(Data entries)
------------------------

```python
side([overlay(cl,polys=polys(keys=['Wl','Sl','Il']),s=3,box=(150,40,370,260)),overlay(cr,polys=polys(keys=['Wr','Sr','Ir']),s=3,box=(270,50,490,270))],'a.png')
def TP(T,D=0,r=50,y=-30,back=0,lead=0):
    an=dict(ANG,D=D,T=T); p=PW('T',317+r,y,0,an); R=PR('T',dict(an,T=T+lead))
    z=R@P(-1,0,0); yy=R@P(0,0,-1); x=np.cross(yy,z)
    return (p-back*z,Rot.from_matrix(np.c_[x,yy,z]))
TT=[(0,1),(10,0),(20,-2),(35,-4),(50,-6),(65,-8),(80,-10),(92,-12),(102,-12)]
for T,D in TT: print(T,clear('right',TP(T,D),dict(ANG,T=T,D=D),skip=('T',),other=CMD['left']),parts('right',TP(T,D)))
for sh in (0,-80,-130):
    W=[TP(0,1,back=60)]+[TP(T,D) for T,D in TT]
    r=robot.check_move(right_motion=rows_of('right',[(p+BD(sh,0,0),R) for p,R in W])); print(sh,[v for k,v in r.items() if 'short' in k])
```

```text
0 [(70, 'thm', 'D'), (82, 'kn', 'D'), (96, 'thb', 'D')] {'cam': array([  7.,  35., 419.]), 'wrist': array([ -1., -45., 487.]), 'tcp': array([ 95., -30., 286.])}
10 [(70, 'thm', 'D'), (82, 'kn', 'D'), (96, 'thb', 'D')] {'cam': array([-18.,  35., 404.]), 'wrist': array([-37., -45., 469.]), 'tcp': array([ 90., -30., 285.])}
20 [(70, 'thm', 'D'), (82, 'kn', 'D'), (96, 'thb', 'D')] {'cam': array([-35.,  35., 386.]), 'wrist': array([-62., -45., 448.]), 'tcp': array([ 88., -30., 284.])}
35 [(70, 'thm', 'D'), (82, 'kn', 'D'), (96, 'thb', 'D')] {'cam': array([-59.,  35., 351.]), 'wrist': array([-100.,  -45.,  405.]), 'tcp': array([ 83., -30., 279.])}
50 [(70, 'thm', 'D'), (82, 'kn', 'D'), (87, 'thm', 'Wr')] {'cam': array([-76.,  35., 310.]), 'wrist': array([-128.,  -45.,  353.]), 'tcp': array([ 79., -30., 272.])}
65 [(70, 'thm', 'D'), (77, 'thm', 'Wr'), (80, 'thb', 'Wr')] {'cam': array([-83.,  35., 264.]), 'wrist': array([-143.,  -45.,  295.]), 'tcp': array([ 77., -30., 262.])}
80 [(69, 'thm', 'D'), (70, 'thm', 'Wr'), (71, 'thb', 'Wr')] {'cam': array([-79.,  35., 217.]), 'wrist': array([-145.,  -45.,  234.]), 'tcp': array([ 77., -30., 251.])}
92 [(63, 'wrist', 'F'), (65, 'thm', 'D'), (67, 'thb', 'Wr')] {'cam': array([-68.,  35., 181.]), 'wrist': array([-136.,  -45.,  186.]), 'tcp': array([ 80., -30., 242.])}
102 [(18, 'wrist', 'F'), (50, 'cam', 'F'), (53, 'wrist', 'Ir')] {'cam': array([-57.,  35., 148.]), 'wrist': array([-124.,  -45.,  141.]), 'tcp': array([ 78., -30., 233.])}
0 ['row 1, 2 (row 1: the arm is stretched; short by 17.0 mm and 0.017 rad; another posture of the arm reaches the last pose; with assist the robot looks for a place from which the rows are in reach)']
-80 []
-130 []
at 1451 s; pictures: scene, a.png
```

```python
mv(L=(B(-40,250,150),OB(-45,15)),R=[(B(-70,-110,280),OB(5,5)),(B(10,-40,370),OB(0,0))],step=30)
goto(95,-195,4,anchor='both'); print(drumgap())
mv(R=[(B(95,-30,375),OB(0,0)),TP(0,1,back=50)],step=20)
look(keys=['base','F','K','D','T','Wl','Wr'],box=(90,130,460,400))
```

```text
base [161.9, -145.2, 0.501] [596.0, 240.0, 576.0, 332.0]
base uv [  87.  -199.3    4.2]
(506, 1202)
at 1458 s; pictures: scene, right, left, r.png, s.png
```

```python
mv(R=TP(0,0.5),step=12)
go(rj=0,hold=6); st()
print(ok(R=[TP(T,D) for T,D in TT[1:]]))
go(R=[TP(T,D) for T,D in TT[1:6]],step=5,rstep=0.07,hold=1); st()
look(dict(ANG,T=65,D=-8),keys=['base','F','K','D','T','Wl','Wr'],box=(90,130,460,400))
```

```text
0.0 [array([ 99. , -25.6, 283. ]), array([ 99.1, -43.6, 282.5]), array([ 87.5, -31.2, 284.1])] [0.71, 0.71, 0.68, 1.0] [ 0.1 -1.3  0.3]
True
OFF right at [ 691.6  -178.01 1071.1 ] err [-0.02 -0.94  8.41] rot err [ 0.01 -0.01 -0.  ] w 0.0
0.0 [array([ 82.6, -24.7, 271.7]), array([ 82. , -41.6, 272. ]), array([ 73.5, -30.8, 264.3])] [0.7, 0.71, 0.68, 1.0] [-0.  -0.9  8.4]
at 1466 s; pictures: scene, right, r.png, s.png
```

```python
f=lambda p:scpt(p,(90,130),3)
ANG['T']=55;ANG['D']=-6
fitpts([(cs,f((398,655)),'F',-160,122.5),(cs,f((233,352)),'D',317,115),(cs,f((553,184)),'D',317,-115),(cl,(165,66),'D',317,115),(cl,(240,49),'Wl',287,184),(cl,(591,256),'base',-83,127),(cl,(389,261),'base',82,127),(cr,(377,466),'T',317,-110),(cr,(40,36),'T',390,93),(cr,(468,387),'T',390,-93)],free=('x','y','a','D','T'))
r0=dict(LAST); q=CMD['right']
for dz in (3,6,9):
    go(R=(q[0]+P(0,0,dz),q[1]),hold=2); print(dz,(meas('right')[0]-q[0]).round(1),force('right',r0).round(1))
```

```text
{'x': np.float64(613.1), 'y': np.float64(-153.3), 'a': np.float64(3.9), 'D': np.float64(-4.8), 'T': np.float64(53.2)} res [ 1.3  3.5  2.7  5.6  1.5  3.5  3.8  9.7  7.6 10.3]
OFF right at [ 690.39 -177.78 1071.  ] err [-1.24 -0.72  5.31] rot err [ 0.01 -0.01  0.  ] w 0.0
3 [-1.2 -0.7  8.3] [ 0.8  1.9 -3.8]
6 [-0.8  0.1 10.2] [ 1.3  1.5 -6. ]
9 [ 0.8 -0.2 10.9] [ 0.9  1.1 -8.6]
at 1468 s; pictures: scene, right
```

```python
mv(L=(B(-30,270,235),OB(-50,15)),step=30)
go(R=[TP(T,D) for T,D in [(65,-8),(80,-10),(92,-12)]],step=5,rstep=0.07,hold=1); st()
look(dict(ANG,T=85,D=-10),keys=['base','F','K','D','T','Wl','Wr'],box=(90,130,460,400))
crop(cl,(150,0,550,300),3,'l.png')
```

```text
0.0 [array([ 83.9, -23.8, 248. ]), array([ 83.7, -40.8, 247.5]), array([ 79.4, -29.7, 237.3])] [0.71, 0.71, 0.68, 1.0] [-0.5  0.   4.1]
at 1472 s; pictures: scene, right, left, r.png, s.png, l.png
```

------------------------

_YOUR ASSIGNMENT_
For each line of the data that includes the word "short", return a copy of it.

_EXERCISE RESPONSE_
    r=robot.check_move(right_motion=rows_of('right',[(p+BD(sh,0,0),R) for p,R in W])); print(sh,[v for k,v in r.items() if 'short' in k])
0 ['row 1, 2 (row 1: the arm is stretched; short by 17.0 mm and 0.017 rad; another posture of the arm reaches the last pose; with assist the robot looks for a place from which the rows are in reach)']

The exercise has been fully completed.